Comme armes offensives il avait la longue épée (jamais je n’ai rencontré de poignard) et la lance ou l’épieu, généralement de bois de frêne, et terminée par une forte pointe d’acier, au-dessous de laquelle s’attachait, au moyen de cinq clous (d’or dans les poëmes), un pennon de soie.




  1. Voyez l’Examen critique des chansons de geste de Guillaume d’Orange dans le 2e volume de mon édition du poëme original, pag. 161.
  2. Dans l’Examen critique cité à la note précédente.
  3. Gilbert, un des principaux personnages, n’est pas ici Gilbert de Falaise, mais Gilbert le flamenc (vs. 1480), fils de Gui duc d’Ardenne et de Vermandois (vs. 184) ; les saints qu’on invoque sont : St. Omer, St. Moriso qu’en quiert en Aminois, St. Richier, St. Hilaire. Au vs. 824 il est question des „heaumes d’Aminois."
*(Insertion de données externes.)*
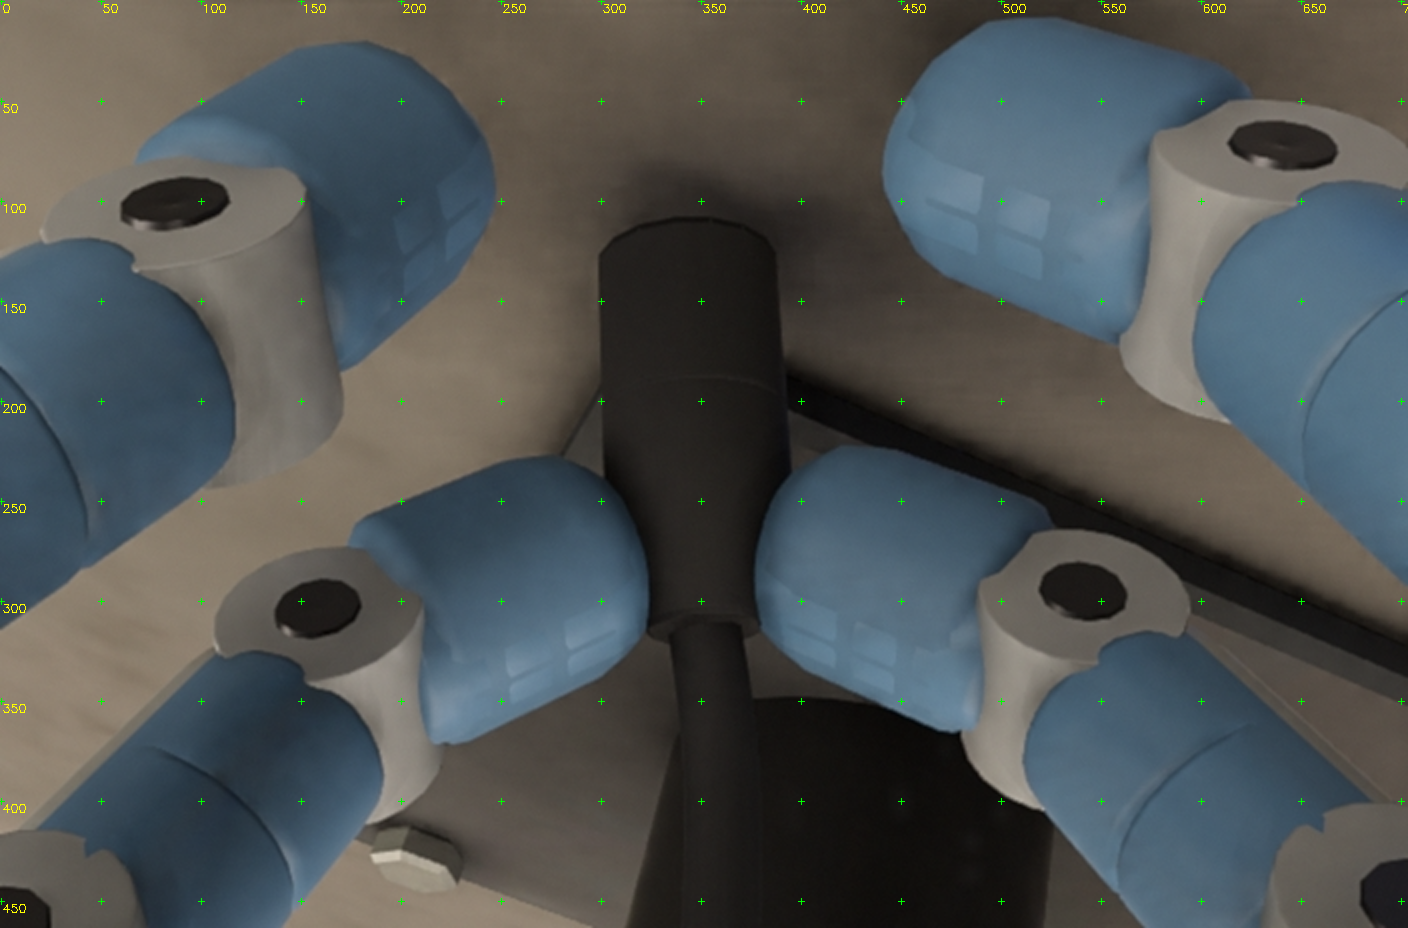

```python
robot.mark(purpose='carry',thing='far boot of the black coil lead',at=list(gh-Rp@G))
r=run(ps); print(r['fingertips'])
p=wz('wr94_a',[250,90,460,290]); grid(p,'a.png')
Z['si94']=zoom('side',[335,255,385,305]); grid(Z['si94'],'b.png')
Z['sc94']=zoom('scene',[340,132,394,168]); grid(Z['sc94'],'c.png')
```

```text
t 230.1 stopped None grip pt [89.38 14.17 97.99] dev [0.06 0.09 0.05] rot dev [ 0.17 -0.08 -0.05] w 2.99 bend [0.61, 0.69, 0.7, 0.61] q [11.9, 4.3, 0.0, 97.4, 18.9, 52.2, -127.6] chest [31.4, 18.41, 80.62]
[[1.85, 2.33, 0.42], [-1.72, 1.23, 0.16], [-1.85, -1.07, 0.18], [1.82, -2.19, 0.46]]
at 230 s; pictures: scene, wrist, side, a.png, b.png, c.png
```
  4. „Wilhelmus Dux… transito Rhodano, ad urbem concitus Arausicam agmina disponit et castra (quam illi Hispani cum suo Theobaldo jampridem occupaverant) ipsam facile ac brevi caesis atque fugatis eripit invasoribus, licet postea et in ea et pro ea multos et longos ab hostibus labores pertulerit, semperque praevaluerit decertando. Erepta autem urbe, placet omnibus ut sibi eam detineat, faciatque primam suae proprietatis sedem : unde et civitas illa ad tanti ducis gloriam famosissima multumque celebris magnique nominis, per totum hodieque mundum commemoratur." Acta Sanctorum, Febr. II, p. 812.
  5. Examen critique etc., pag. 44 suiv.
  6. Poésies Populaires Latines, antérieures au XIIe siècle, pag. 1 — 2.
  7. Dans sa proclamation du 16 Mars 1815, le Roi Guillaume premier, après avoir déclaré que dorénavant il prenait le titre de Roi, crut devoir ajouter :

    „Mais quelque convenables que puissent paraître ces déterminations… Nous ne Nous croyons pas moins obligés de prendre soin que le nom que, dans toutes les vicissitudes de la fortune, Nous avons toujours porté avec honneur et sous lequel Nos ancêtres ont rendu tant de services à la cause de la liberté, ne vienne à s’éteindre et à disparaître. À ces causes nous voulons et ordonnons que désormais l’héritier présomptif du Royaume des Pays-Bas prenne, porte et conserve le nom et le titre de Prince d’Orange ; et Nous les accordons par ces présentes à Notre cher Fils aîné, avec une satisfaction d’autant plus vive que Nous sommes convaincus, qu’il en saura maintenir l’antique éclat par l’accomplissement scrupuleux de ses devoirs comme Notre premier sujet et comme le souverain futur de la nouvelle Monarchie, et par son courage et par un dévouement sans bornes, toutes les fois qu’il s’agira de veiller aux droits de sa Maison et la sûreté du territoire hospitalier et paisible des Pays-Bas.”